Синцов облизнул губы под ковбойской повязкой, натянул ткань под самые глаза, выдохнул тяжело и долго, а затем отвернулся от северных пейзажей и снова зашагал вперед, на юг. Пулемет, нагревшийся даже через тряпку, в которую был предусмотрительно обернут, свинцовым грузом тянул вниз, врезаясь ремнем в тело. Уже не раз лейтенант менял плечи для носки «МГ-34», но мышцы вконец одеревенели, кости ломило, а натертая кожа чесалась и горела. Он прогнал мысль бросить трофейный «МП-40», к которому запасных магазинов оказалось больше, чем дисков к «ППШ-41». Значит, в бою немецкий автомат станет более действенным, чем советский.
Солнце полностью выкатилось из-за далекого Памира, с вожделением накинулось на просторы пустыни, чтобы одних радовать, милостиво позволяя зеленеть и цвести, других печь, душить и мучить. Ветерок, до этого момента снующий по долинам и низинкам, сразу как-то затих, потерялся, уступив место знойной духоте и прямым лучам безжалостного светила. В голубое бескрайнее небо воспарил орел-змееяд, мотая круги и высматривая зорким хищническим взглядом ползучих гадов и юрких грызунов. Но пока в его поле зрения были только двуногие и одно непарнокопытное. Птица продолжала наблюдение, созерцая происходящее внизу.

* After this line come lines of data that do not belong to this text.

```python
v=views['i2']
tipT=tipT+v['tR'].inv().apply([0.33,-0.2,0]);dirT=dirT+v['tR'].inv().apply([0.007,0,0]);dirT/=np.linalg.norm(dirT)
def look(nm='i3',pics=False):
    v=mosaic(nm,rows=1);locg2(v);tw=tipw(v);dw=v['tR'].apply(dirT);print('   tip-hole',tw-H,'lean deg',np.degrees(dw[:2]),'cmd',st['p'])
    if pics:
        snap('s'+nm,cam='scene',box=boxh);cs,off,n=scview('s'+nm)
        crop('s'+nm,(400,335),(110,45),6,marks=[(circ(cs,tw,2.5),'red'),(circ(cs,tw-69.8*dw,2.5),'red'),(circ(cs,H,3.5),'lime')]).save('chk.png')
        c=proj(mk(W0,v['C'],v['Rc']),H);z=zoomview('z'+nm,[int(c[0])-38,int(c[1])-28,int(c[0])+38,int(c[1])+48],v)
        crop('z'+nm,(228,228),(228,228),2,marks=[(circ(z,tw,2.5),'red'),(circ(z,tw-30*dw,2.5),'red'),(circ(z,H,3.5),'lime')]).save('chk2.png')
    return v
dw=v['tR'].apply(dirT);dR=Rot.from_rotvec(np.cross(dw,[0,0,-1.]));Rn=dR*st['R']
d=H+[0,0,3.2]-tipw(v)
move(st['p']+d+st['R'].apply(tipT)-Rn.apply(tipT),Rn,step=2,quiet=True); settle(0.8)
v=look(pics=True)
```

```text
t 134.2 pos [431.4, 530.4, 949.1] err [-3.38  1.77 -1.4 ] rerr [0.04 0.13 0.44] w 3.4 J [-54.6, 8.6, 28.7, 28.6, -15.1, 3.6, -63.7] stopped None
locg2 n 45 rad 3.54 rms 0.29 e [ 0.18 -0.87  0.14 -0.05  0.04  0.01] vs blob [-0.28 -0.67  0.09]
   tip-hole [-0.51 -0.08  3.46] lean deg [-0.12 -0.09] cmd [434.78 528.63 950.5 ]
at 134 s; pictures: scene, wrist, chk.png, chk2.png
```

Николай обошел плоскую вершину каменистого холма первой от аула в южном направлении возвышенности. Потом присел на кусок сланца, блекло отражавшего солнечный свет. Сначала шевельнул его в целях безопасности, как учил старый Агинбек, проверяя камень на предмет живности. И верно сделал — бурого цвета скорпиончик метнулся в сторону, улепетывая в тень соседнего валуна.
— Сколько же вас здесь, всякой мелкой дряни ядовитой?! Вам бы свои силы на фрицев обрушить… Захватчиков вашего ареала обитания, а не на мирных соседей… Вот выжгут вас всех химией и огнем, будете знать тогда… Эй, пустыня, ты слышишь меня? — Синцов, надеясь, что не сошел с ума, общаясь с насекомым и окружающим пространством, приложился к фляжке, сделал только два глотка, хотя хотелось опорожнить всю емкость до дна.